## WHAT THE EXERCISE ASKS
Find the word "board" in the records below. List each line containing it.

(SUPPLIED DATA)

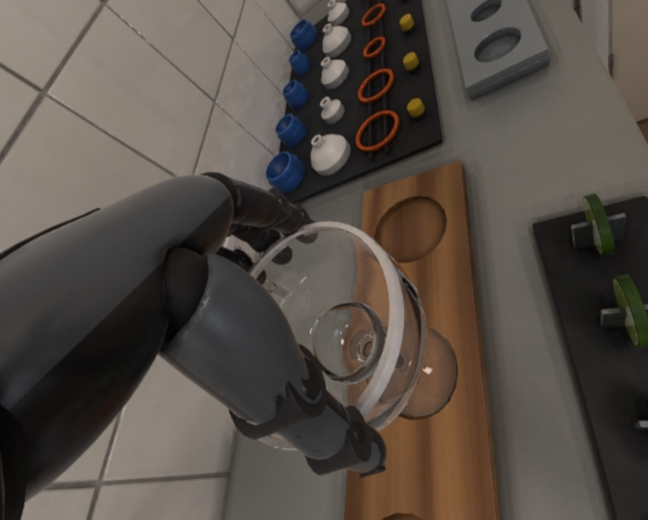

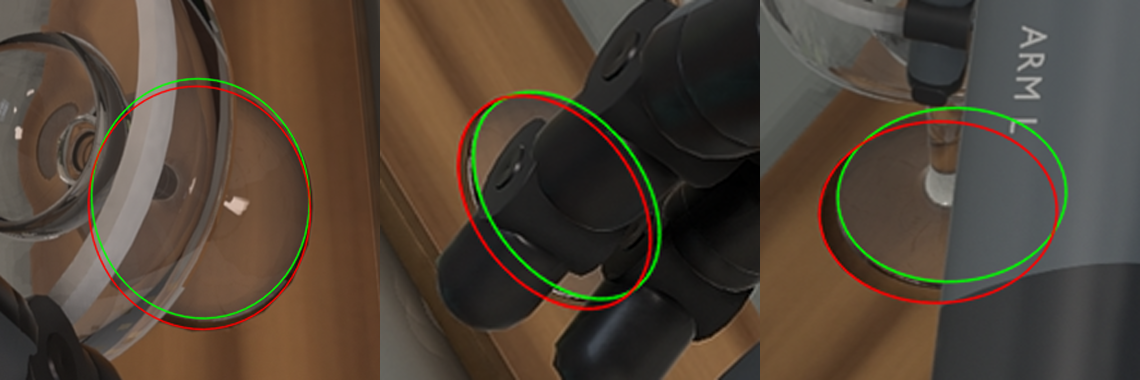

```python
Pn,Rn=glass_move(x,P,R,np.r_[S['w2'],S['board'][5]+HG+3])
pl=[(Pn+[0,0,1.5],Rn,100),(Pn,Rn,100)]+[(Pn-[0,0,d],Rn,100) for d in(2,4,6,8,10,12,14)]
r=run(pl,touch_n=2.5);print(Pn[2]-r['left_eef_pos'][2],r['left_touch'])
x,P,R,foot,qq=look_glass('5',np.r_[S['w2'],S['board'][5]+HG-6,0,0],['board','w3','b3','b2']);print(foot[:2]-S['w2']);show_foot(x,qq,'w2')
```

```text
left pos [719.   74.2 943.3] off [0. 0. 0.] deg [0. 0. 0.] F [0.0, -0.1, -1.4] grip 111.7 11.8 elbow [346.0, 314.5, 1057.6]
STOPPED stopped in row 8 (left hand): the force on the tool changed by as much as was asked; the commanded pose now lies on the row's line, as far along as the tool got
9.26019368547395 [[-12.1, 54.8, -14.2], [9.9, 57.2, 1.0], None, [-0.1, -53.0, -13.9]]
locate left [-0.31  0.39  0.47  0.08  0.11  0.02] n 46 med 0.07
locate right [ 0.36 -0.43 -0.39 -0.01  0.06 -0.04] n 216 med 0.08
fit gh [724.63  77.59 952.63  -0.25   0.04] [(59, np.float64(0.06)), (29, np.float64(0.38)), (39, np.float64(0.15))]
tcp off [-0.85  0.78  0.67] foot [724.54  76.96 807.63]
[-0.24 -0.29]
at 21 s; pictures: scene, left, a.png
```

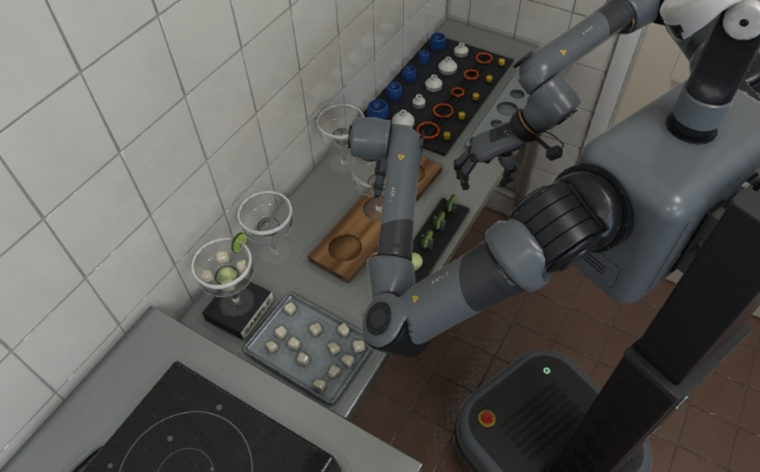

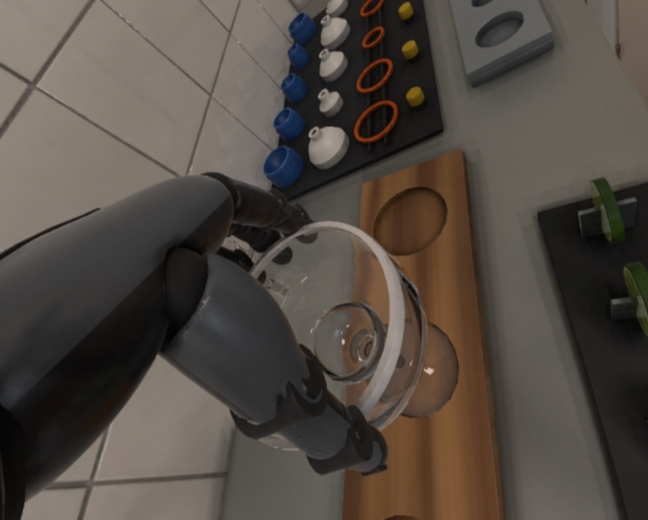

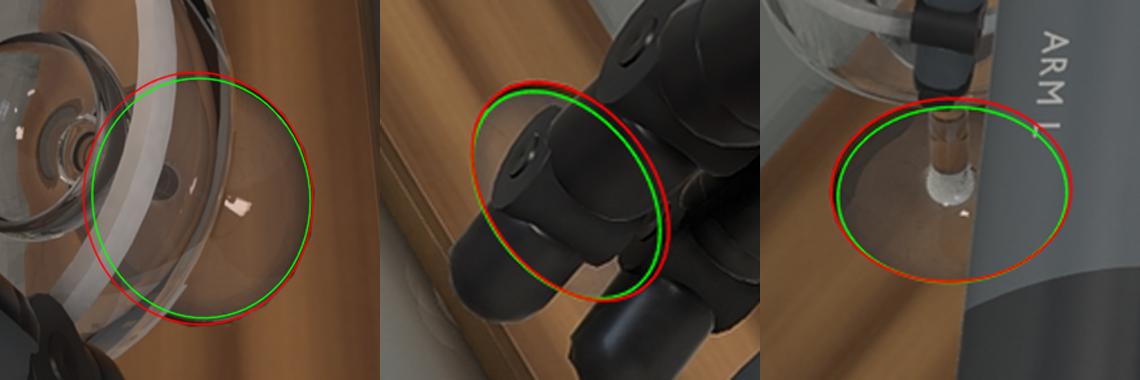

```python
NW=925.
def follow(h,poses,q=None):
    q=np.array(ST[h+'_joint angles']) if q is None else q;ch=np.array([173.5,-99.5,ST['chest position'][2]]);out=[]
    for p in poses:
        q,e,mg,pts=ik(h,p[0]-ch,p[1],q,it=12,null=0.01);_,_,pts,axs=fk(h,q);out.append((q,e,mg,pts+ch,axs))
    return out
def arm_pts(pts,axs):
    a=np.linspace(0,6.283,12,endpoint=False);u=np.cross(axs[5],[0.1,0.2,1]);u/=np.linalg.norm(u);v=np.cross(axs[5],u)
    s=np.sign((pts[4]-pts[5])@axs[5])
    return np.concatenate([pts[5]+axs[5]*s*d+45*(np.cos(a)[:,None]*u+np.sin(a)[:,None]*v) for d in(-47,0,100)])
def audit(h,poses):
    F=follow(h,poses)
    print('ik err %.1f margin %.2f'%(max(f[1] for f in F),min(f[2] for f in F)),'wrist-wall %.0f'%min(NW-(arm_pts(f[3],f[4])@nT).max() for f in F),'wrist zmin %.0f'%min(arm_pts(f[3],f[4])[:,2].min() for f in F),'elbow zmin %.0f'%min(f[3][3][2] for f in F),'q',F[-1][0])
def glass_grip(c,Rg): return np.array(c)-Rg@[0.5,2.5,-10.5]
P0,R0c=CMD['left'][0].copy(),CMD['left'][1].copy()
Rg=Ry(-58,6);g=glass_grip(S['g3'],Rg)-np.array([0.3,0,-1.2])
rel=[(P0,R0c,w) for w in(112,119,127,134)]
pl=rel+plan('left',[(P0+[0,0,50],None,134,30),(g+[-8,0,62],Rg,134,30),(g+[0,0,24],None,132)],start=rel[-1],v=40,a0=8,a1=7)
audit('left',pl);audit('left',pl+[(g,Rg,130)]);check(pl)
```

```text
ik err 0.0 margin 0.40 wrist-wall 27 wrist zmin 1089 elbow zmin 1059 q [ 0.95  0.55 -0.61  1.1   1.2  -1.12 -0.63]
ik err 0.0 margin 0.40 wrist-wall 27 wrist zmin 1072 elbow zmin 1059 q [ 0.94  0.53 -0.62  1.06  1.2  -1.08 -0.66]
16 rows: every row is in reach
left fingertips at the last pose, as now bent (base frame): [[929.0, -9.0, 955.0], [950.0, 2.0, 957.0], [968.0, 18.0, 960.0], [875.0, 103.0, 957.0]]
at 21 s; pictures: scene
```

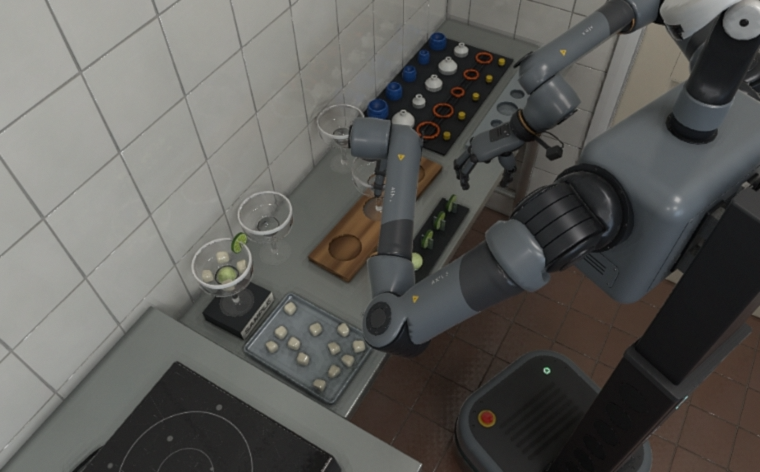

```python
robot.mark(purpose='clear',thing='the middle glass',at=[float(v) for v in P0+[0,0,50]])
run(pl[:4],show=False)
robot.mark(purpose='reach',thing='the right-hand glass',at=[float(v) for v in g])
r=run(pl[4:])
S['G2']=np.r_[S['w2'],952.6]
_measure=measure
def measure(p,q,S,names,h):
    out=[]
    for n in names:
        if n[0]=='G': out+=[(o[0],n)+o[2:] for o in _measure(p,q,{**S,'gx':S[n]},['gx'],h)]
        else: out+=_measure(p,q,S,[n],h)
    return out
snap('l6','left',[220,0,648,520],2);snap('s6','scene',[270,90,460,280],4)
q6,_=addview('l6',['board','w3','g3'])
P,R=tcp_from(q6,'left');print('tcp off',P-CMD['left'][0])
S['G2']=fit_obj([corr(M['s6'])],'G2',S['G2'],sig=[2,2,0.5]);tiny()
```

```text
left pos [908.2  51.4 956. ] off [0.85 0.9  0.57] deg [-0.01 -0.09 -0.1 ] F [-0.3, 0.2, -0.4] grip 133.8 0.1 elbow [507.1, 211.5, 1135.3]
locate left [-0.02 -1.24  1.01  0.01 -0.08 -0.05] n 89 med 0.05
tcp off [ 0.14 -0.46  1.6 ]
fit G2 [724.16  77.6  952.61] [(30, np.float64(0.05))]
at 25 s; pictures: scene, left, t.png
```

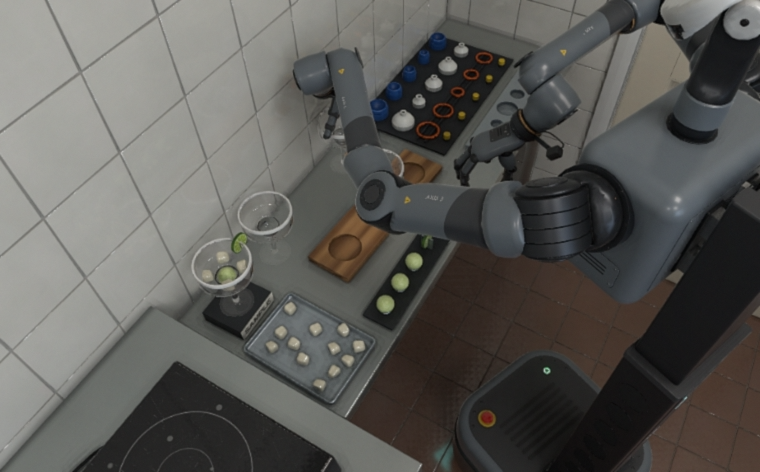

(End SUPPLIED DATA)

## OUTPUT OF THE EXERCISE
Pn,Rn=glass_move(x,P,R,np.r_[S['w2'],S['board'][5]+HG+3])
x,P,R,foot,qq=look_glass('5',np.r_[S['w2'],S['board'][5]+HG-6,0,0],['board','w3','b3','b2']);print(foot[:2]-S['w2']);show_foot(x,qq,'w2')
q6,_=addview('l6',['board','w3','g3'])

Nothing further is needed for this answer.